Addison and Pope’s divergent representations of the imagination offer varying considerations and conclusions. Addison provides instructions by which one may pursue imaginative diversions in a virtuous fashion. Such diversions, in turn, provide boundaries, calling readers to a proper, controlled imagination, which in turn “not only serve to clear and brighten the imagination, but are able to disperse grief and melancholy” (482). Pope’s epistle explores a subject, a lover, who simply cannot heed Addison’s warnings and boundaries because her imagination is driven by the love that she once had. Eloisa’s mind turns constantly and frantically from prayers to memories–thoughts of her lover which are at once her solace and torture. Though Pope clearly connects Eloisa’s imagination to her natural self, it is uncertain whether or not her surrender to her fantasies implies moral rectitude. 

Eloisa seems to be antithetical to Addison’s “man of polite imagination,” the man who, though in a dungeon, “is capable of entertaining himself with scenes and landscapes more beautiful than any that can be found in the whole compass of nature” (481). While the memories of Abelard to which Eloisa’s mind inevitably returns are also more inviting than the convent walls which surround her, they consume her thoughts entirely, affecting her every moment and every prayer. Addison would surely condemn Eloisa’s imagination for its sensuality; her fancies are based on sexual feelings instead of beautiful sights of the natural world. This distraught nun’s mind might be an example of those whom Addison decries as besieged by vulgar and untamed imaginations. Her bedtime fantasies are far from those which Addison would present as “idle and innocent” due to their erotic nature (482). It is clear that Eloisa is herself unable to unite her sexualized love for Abelard and her devotion to God for the entirety of the poem, unable to “distinguish penitence from love” (194).

The goal of each writer differs greatly. Addison’s intention is to promote self-improvement in society. The “polite imagination”, Addison believes, can be used to illuminate a “multitude of charms” in one’s surroundings (482). Addison’s moralistic bent is clear­––he wants to encourage his readers touse their imagination, but to do so by reining in wild, uncontrolled thoughts. Addison has not written a provoking narrative but an argumentative essay that presents the imagination as a form of pleasure that all can partake in. Pope’s work, in contrast, examines a mind in turmoil following a traumatic event. Eloisa’s addictive fantasy is a result of the conflict between the pleasant memories of Abelard’s love and the oppressive reality of their separation. Whereas Addison’s essay is a more clinical analysis of the imagination, Pope’s poem takes us inside the afflicted mind of Eloisa. This may explain why Pope leaves the moral question of whether the imagination is good because natural or dangerous because untamed unanswered. Unlike Addison, Pope allows his own opinion on the matter to remain unclear, surrendering the moral conclusion to the reader.

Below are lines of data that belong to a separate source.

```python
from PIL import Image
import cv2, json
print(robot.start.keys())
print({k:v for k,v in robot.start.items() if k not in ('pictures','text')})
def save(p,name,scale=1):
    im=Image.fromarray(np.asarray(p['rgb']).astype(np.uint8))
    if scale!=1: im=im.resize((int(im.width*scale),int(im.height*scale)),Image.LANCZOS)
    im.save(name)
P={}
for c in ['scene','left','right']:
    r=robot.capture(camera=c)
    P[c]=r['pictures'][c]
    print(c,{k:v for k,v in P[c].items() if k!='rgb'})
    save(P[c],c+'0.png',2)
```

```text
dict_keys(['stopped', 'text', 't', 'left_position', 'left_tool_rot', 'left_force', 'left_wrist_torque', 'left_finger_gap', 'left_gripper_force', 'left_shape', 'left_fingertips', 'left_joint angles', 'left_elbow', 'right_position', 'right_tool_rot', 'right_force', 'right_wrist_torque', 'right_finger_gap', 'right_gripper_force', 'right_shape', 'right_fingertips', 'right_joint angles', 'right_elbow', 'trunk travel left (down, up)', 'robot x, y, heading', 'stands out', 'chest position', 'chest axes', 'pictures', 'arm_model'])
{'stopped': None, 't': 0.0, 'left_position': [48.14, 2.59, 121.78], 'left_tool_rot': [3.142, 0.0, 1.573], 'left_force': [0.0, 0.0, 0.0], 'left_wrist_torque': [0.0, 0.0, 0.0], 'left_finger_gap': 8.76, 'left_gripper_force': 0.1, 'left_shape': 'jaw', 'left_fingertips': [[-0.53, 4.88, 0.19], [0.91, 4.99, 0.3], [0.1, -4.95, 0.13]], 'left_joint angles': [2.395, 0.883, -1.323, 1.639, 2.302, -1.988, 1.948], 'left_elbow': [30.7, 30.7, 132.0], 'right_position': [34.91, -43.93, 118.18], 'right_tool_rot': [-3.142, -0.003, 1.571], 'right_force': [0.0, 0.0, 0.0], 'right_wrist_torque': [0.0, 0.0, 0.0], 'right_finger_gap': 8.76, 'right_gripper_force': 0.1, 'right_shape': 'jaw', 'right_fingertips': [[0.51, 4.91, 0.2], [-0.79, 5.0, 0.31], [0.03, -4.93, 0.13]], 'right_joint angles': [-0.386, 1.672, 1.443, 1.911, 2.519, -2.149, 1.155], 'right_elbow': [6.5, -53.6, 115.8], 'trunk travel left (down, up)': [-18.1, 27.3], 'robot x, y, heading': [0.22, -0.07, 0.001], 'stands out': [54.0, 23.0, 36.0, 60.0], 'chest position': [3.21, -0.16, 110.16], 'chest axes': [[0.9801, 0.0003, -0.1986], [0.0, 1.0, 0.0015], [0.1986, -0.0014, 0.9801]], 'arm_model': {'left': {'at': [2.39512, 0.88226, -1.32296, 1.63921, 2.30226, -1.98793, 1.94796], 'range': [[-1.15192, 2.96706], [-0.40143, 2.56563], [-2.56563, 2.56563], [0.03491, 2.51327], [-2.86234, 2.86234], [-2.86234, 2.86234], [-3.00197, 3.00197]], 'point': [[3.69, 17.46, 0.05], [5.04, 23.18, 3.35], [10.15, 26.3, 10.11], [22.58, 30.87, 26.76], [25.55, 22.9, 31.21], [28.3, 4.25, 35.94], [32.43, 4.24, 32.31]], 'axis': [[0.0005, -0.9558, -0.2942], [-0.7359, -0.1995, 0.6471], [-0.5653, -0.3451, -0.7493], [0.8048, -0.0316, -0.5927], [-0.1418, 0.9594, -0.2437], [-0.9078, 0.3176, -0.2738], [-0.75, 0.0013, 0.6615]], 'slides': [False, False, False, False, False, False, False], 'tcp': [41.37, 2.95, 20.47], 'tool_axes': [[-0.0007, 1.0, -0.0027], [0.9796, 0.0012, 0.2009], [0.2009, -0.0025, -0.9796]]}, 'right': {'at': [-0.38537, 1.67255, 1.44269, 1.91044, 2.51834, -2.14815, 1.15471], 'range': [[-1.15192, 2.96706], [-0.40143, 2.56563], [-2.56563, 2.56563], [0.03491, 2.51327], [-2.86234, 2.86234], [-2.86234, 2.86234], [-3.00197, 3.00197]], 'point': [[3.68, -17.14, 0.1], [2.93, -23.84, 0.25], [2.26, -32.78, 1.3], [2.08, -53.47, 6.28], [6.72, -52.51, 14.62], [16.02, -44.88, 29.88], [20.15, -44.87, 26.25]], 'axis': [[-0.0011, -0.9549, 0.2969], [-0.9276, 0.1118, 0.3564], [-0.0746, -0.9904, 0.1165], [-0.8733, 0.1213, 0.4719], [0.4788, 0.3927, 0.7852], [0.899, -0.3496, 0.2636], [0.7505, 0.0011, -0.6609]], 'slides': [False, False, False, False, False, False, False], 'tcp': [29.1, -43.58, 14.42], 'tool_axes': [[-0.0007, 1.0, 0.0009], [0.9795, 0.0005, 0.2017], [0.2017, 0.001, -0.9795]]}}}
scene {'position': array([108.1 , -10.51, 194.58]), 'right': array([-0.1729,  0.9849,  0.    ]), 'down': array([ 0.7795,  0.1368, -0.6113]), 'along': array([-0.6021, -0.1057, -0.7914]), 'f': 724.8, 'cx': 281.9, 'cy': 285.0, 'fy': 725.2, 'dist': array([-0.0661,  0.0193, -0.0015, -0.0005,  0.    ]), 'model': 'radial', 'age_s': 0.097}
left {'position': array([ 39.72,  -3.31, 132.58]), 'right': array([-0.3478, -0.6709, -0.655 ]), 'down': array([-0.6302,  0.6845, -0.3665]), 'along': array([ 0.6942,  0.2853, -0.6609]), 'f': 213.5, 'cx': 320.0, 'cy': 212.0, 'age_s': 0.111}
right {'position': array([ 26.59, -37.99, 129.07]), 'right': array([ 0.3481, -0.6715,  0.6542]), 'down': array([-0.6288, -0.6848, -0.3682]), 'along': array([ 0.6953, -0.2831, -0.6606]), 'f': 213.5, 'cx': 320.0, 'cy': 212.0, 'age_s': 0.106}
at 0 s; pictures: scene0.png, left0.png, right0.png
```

            Addison presents the imagination as an “innocent” means of self-improvement when correctly used and a “criminal” hindrance to virtue when used without restraint (482). Pope explores an imagination devoid of control and refinement, torn between religious devotion and human love. Addison’s essay is ultimately a rejection of nature before it takes hold, whereas Pope’s poem delves into a nature that has already transgressed beyond control into obsession.